P0247 Assessing Patterns of Plastid Genome Reduction Under Relaxed Selective Pressure in a Group of Non-photosynthetic Angiosperms

Susann Wicke , Institute for Evolution and Biodiversity, University of Muenster, Muenster, Germany
Dietmar Quandt , Nees Institute for Biodiversity of Plants, University Bonn, Bonn, Germany
Kai Mueller , Institute for Evolution and Biodiversity, University of Muenster, Muenster, Germany
Claude dePamphilis , Penn State University, University Park, PA
Gerald M. Schneeweiss , Department of Systematic and Evolutionary Botany, University of Vienna, Vienna, Austria
Non-photosynthetic angiosperms possess highly reduced plastid chromosomes compared to their autotrophic relatives. Deletions of photosynthesis-related genes as well as few housekeeping subunits display prominent convergences in several unrelated non-photosynthetic lineages. However, little is known about the steps of functional and structural genome reduction leading to the currently strongly reduced plastid chromosomes. Here, we trace the complex history of genome reduction in a group of closely related parasitic plants of the broomrape family (Orobanchaceae).
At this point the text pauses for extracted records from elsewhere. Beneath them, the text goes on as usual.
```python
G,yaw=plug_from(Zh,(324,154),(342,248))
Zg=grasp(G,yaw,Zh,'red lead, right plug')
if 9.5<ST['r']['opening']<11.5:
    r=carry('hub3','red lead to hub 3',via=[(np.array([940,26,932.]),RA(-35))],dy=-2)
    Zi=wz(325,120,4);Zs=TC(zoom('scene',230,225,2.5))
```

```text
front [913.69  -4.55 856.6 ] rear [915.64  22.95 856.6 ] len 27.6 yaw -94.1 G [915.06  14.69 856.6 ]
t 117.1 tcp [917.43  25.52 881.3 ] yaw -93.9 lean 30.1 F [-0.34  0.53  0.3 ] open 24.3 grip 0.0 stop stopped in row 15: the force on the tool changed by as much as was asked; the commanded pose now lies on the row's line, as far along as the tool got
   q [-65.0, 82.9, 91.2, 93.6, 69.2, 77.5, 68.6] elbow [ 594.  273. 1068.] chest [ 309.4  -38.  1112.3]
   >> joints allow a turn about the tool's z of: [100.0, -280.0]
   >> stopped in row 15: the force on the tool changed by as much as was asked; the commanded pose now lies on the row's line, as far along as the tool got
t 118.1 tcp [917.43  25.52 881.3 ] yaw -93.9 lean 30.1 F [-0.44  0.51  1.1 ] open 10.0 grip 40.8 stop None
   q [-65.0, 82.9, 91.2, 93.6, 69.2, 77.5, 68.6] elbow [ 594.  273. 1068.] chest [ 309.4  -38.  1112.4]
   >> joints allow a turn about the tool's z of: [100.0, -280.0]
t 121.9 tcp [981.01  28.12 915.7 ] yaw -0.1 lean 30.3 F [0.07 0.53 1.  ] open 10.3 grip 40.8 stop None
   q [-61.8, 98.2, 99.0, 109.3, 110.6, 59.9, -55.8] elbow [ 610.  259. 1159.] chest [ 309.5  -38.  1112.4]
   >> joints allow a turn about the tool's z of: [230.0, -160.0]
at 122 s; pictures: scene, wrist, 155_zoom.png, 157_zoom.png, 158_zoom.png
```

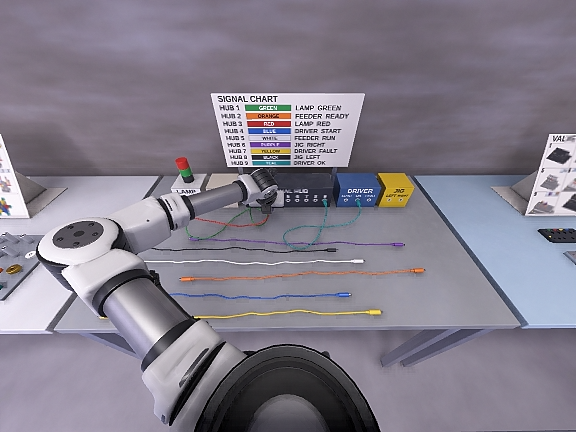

This group represents a wide array of various intermediates in the process of plastome reduction allowing assessing and reconstructing major patterns of functional gene loss and deletion of dispensable DNA-fragments. To this end, the plastid genomes from several photosynthetic and non-photosynthetic parasitic broomrape species were sequenced using different sequencing strategies and their plastomes were reconstructed de novo and analyzed with respect to co-linearity, gene content, and pseudogenization and substitution rates. We demonstrate that functional plastome reduction already occurs in early stages of heterotrophy suggesting that the establishment of obligate parasitism constitutes the starting point for relaxing selective constraints. The eventual loss of photosynthesis severely affects the structural integrity of distinct plastome regions. A significantly increasing amount of plastid repetitive DNA in parasites eventually entails increased rates of improper and/or illegitimate recombination leading to the eventual deletion of plastid DNA fragments. Amongst others, we reveal that the retention and longevity of newly dispensable DNA elements is mainly determined by their vicinity to functionally relevant groups.